Esta é a 10ª história sobre o cangaço do livro “No tempo de Lampião”, de Leonardo Mota, no próximo domingo, conclui-se a série.

Saiba mais sobre Leonardo Mota e as hisórias que venho publicando:

O príncipe; Para tirar a raça; O castiçal; Quem escreveu a patente de Lampião;
A morte do Jararaca; O troféu; Brincadeira de Homem;
A prisão de Antônio Silvino; Um precursor de Lampião.

O texto que se segue mostra que mestre Leota, mesmo considerando Lampião um bandoleiros – não um “bandido social” – não compactuava com as arbitrariedade da polícia que lhe dava perseguição e nem lhe aliviava cíticas aos agentes do governo.

Fique com:

Lampião e seus perseguidores

Enrolei o meu cigarro de palha e pedi ao fazendeiro em cuja casa me hospedara me dissesse o que pensava das polícias que dão combate aos cangaceiros. Ele entupiu as ventas com uma pitada de “torrado” rescendente a cumaru, limpou o bigodão com a manga da camisa, aprumou-se na tripeça e não tardou em me dizer:

– Quero mais ante me ver neste ôco de mundo, às volta com bandido que com soldado de poliça. Me creia que os mata-cachorro, quando sai da capital, vem com o pensamento fixe em que todo matuto protege cangaceiro. Querem, por fina força, que a gente descubra o roteiro dos criminosos. Se o freguês diz que ignora, apanha pra descobrir; se descobre, também apanha, porque é sinal que, conhecendo, protege quem eles caçam. Não tem pronde correr: ninguém escapa…

– E os bandoleiros?

– Abém, esses estão no seu papel. Assim mesmo, tem vez que a questão é se saber tirar eles com jeito. A não ser um ou outro cabra desalmado, eles só fazem mal a nós quando andam aperreados pela poliça, quando desconfiam que se deu notiça deles à tropa do Governo, ou quando, precisando de dinheiro, sabem que o sabagante tem em casa, mas não dá porque não quer.

– Admiro-me de o Sr. falar assim: tenho sabido e apurado tanta crueldade de Lampião…

– Sim, me entenda: eu falo do tempo de Antônio Silvino, Luís Padre, Sebastião Pereira e outros, pois esse tal de Virgolino, com a graça de Maria Santíssima, nunca me apareceu aqui, não.
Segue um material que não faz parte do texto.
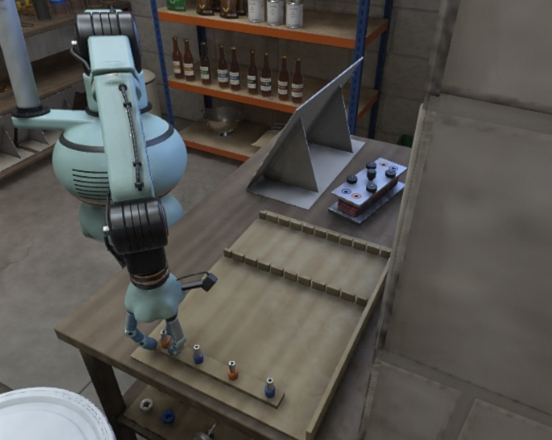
Vejo se dizer que esse Lampião é um satanás de perverso…

– Mas, se os policiais cometem absurdos, por que os senhores não os denunciam às autoridades?

– Só se se fosse maluco! Ter questão com soldado é ter questão co Gunverno e ter questão co Gunverno é não ter amor à vida. Um Tenente no sertão manda mais que um Juiz de Direito. Se dependesse de mim, o Gunverno não mandava força pro interior. A gente ficava só com os cangacero, era só uma desgraça, em vez de duas. Quer que lhe seja franco? Muito desprepósto, muito abissurdo que se cuida, por aí afora, que foi feito por cangacêro, uma óva: foi, mas foi pela poliça!

– Por que, neste caso, os senhores não tratam de restabelecer a verdade?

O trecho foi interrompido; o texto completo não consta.